Q: Your essay covers the importance of a community working together to share things, in contrast to developing their personal libraries and resources: “People can do more when they share their talents and efforts with each other, and research has demonstrated that diversity makes this especially true.” How have you seen this in the Ann Arbor community? 
A: I see this every time I do something collaborative in Ann Arbor. It’s always better than if I had tried to manage on my own. I’m not a very naturally organized person, which is probably surprising in a librarian, so to me, one of the advantages of collaborating is getting to use the combination of everyone’s skills and experiences to create something. Before I joined the board, I loved to reach out to the staff at AADL to collaborate because they were always so up for wild ideas and figuring out how to make them a reality. 

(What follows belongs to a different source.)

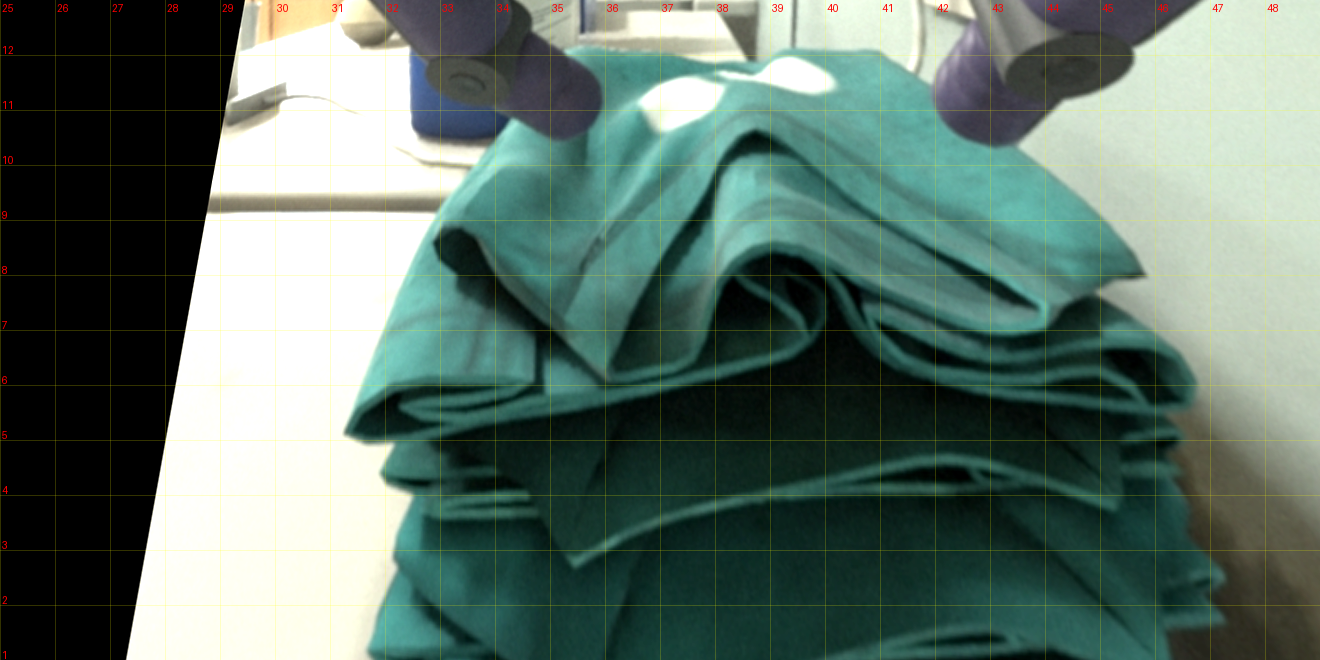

There’s been such a push toward the culture of entrepreneurship over the past few years, which to me, among other things, encourages a sort of hoarding of ideas. One of the things I love best about being involved in civic organizations is that it’s not about holding onto something strategically to make a profit, but instead how we can use the resources of a community, including the talented people, to make it a better place to live. 

Q: A question that I usually ask people is what they’re reading and recommending. What’s on your stack? 
A: I have a giant stack of art books right now! I’m actually usually reading interior design books, so sort of a subset of my field, and actually one that we don’t collect at the University, so I have to get them via interlibrary loan. The one I want to read next is Beata Heuman’s Every Room Should Sing. The book I’m reading right now is Marcia B. Hall’s The Power of Color: Five Centuries of European Painting, so more of a straight-up art history book than I typically read. I also always have a cozy mystery going on my tablet, and an audiobook—a sort of boring business book for managers—for dog walks. 

Q: With this collection of essays published, what’s up next for you? 
A: I just started a new collaboration with a different faculty member at the Stamps School that I’m excited about. It focuses on the visual material created during the protests last summer in Belarus and how they’re connected to traditional folk art, like textiles. Always something new!


Martha Stuit is a former reporter and current librarian.